Patient sample and genotyping

Genotype data generated with Illumina PsychArray BeadChip as part of the Psychiatric Genomics Consortium initiative (PGC) and approved by the Ethics Committee of the University of Würzburg [72/99; 184/11] in accordance with the Declaration of Helsinki, was available for 2062 inpatients of the Department of Psychiatry and Psychotherapy at the University Hospital (Clinic) of Würzburg diagnosed with a psychotic disorder according to the criteria of DSM-5. All subjects were unrelated and of German Caucasian descent. Written informed consent was obtained from all patients. This sample was retrospectively screened for routine clinical data in accordance with the local ethics committee. Patients were considered for further analysis when drugs had been administered in steady state (applied without change for at least four consecutive half-lives) and coincident electrocardiography was available.
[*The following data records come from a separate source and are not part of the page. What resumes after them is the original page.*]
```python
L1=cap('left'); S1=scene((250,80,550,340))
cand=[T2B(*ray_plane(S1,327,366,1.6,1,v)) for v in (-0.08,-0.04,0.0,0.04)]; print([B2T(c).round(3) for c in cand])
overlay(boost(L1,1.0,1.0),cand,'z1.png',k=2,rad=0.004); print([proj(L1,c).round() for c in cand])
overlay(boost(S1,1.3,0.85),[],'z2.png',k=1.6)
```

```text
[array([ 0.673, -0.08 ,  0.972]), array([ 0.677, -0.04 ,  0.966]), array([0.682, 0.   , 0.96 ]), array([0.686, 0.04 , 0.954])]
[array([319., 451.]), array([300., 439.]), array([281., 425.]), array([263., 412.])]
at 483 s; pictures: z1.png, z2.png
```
Patients were excluded with signs of or a previously documented atrial fibrillation, QRS duration greater than 120 ms, bundle branch block, intraventricular conduction delay, electronic pacemaker, congestive heart failure and dilated cardiomyopathy, in line with the exclusion criteria used by the GWAS analysis by Arking and coworkers (Arking et al., 2014) or lithium levels above 0.8 mmol/L were excluded. Taken together, 804 patients were analysed based on these criteria.
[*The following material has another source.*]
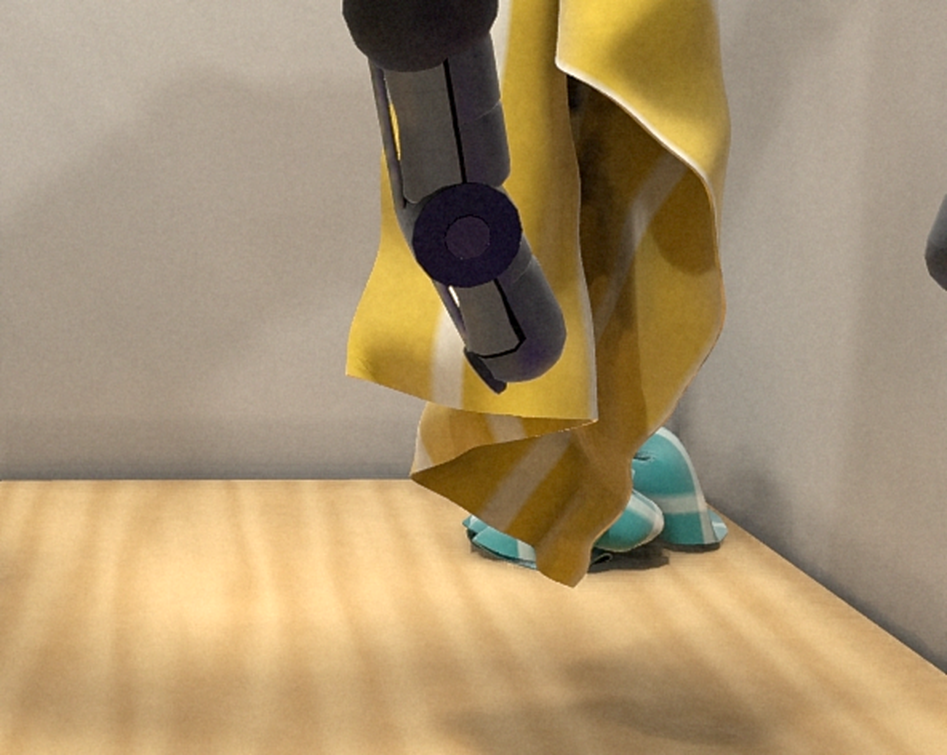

Single nucleotide polymorphism (SNP) selection and calculation of the score for the individual polygenic influence on the duration of the QT interval

Polygenic scores for the individual polygenic influence on the duration of the QT interval were calculated in the imputed target sample based on the summary statistics of the genome-wide association study by Arking and coworkers (Arking et al., 2014). Regarding our sample, only SNPs with an INFO imputation quality score > 0.6 and a minor allele frequency > 0.01 and < 0.99 were used for calculation. Strand ambiguous SNPs were removed, leaving 3,597,705 overlapping SNPs between the discovery and the target sample. We performed p-value-informed clumping with a cut-off r² = 0.1 using a 500-kb window (index variant p-value threshold = 1, clumped variant p-value threshold = 1) according to the European subsample of the 1000 Genomes Project phase 1 as a reference (1000 Genomes Project Consortium et al., 2012). The number of effect alleles for each variant below a given threshold of the p-value (p < 5 × 10⁻⁸, p < 1 × 10⁻⁶, p < 1 × 10⁻⁴, p < 0.001, p < 0.01, p < 0.05, p < 0.1, p < 0.2, p < 0.5, p < 1) was multiplied by the effect estimates in milliseconds of the discovery sample. The sum of per allele scores across an individual represents the individual polygenic influence on the QT interval. If not indicated otherwise, the calculated score used included variants with a p-value below 5 × 10⁻⁸, corresponding to previous analyses (Noseworthy et al., 2011; Strauss et al., 2017). The genetic population structure inference of the sample was taken into account in all calculated models using principal component analysis (Price et al., 2006).

Electrocardiography

Electrocardiography was performed with a Cardiofax ECG-1350 (Nihon Kohden, Rosbach, Germany) by a 12-lead recording and automated analysis of the heart rate and uncorrected QT interval. The validity of the measurement was verified by a trained physician and inconsistent measurements were excluded from further analysis. The QT interval depends on the heart rate and several methods have been developed to perform a reliable frequency adaption. Recent genetic studies on the QT interval have adopted using Fridericia’s formula, which corrects the QTc interval using the cubic root of the RR interval for a wide range of heart rates contrary to Bazett’s formula using the square root of the RR interval (Arking et al., 2014; Newton-Cheh et al., 2009; Pfeufer et al., 2005). We adhered to the correction using Fridericia’s formula in our study.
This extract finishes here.